Hope sparked in her chest as Elyria reached for it.

Then, with one final rumble of the cavern, that hope sputtered out. A woman’s earsplitting scream filled the space just as Elyria’s bloodied fingers scraped the hilt. She lost the tentative bit of balance she had garnered and slipped further. She relatched her hands to the ledge, her heart plummeting into her stomach.

“Kit!” she shouted, fear coating every inch of her insides. She couldn’t even turn her head to check for her friend.

“I’m okay!” Kit called back, and relief flooded Elyria’s veins so rapidly she nearly burst into tears. But if it wasn’t Kit she heard, then...

Leona screamed again; the sound sharp at first—a panicked shriek that softened as it faded. It was followed by Belien’s agonized howl and Elyria knew Leona had fallen.

She wished she could bring herself to care.

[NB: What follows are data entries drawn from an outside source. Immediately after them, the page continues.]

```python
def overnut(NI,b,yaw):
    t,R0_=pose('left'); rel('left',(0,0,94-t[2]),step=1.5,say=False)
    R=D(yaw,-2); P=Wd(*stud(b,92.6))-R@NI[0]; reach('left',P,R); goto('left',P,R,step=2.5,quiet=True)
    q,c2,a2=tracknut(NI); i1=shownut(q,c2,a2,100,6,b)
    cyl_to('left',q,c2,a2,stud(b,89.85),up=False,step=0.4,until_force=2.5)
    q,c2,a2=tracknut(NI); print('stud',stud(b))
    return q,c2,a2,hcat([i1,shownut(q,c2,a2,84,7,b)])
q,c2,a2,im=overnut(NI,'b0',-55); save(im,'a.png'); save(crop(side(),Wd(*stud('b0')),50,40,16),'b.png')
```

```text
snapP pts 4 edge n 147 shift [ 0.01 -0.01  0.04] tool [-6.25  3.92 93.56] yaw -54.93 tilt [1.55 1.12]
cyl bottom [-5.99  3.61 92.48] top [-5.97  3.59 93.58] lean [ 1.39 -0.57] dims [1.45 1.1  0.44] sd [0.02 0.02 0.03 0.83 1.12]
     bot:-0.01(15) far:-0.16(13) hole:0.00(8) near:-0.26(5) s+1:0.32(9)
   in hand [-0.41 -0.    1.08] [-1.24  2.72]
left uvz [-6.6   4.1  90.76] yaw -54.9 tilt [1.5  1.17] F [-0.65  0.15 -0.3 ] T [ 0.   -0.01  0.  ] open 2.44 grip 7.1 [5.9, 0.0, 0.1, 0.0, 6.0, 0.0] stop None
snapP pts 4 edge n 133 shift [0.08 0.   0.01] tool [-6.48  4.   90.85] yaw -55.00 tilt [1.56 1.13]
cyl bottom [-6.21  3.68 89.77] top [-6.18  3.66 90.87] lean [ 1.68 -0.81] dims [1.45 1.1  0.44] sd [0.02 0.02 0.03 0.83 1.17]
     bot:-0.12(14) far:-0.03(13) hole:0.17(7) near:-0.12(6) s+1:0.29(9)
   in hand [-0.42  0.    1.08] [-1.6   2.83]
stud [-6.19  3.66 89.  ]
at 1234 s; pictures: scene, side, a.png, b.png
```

Bootsteps pummeled the ground, the vibrations shaking Elyria’s grip on the ledge. Kit’s moonlight hair flew into Elyria’s line of sight a few seconds later, that look of terror still sketched on her young face as she wrapped her hands around Elyria’s wrists.

“Just hang on, Ellie,” Kit said, her voice cracking. “On the count ofthree, grab hold of me. I’ll pull you up.”

Elyria nodded, pressing her sweaty fingers into the ground with as much force as she could muster.

“One . . . two . . . three!”

Another moment of weightlessness as Elyria let go and grabbed hold of Kit. Grunting, Kit pulled. Elyria pushed against the rift’s side walls, gritting her teeth against the bite of the jagged ledge scraping against her stomach. And then Cyren was there too, wrapping an arm around Elyria’s waist, the three of them working together to haul her out of the pit.

“Thank you,” Elyria managed to gasp, looking between Kit and Cyren after they’d scrambled to a stretch of unbroken ground. “That was a bit close for comfort.”

“No thanks necessary. Though I’m sure I can come up with some creative ways you can show your gratitude if you insist.” Cyren grinned, the humor in his eyes only slightly dimmed by the wince that followed.